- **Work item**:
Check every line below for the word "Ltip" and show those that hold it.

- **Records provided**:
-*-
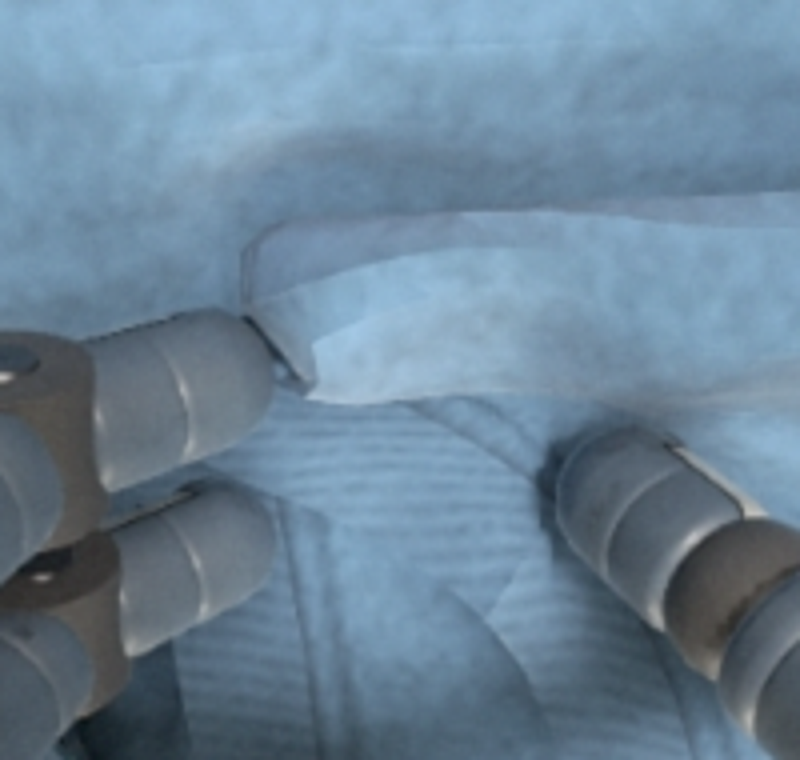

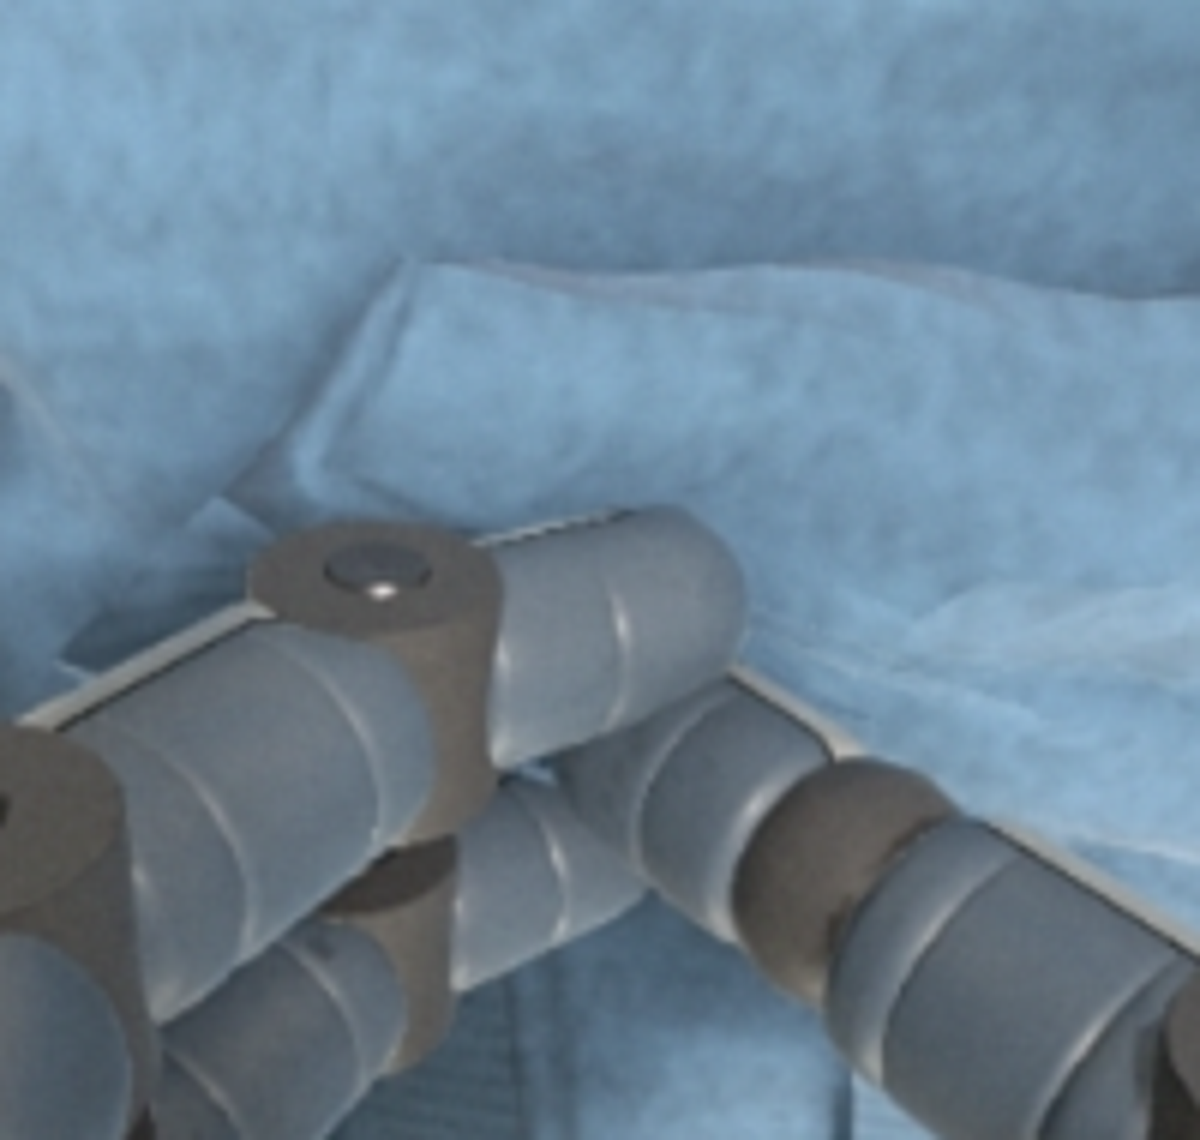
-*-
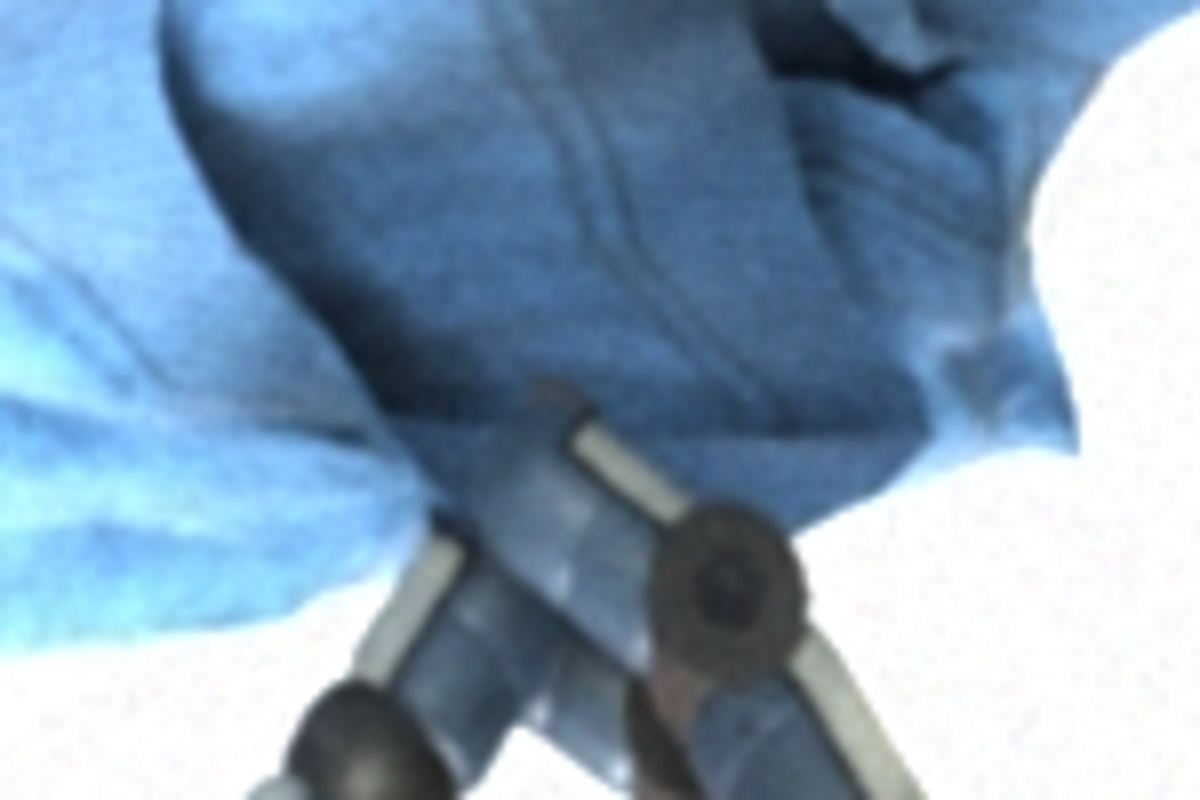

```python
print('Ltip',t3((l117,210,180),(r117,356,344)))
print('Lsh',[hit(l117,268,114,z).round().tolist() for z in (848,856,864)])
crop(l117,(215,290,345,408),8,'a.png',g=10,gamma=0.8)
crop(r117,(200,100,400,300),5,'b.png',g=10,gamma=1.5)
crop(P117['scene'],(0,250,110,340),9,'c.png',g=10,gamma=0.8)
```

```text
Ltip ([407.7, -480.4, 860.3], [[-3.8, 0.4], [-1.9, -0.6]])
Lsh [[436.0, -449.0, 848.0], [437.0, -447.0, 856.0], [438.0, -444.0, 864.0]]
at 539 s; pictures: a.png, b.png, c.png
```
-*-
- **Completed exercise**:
print('Ltip',t3((l117,210,180),(r117,356,344)))
Ltip ([407.7, -480.4, 860.3], [[-3.8, 0.4], [-1.9, -0.6]])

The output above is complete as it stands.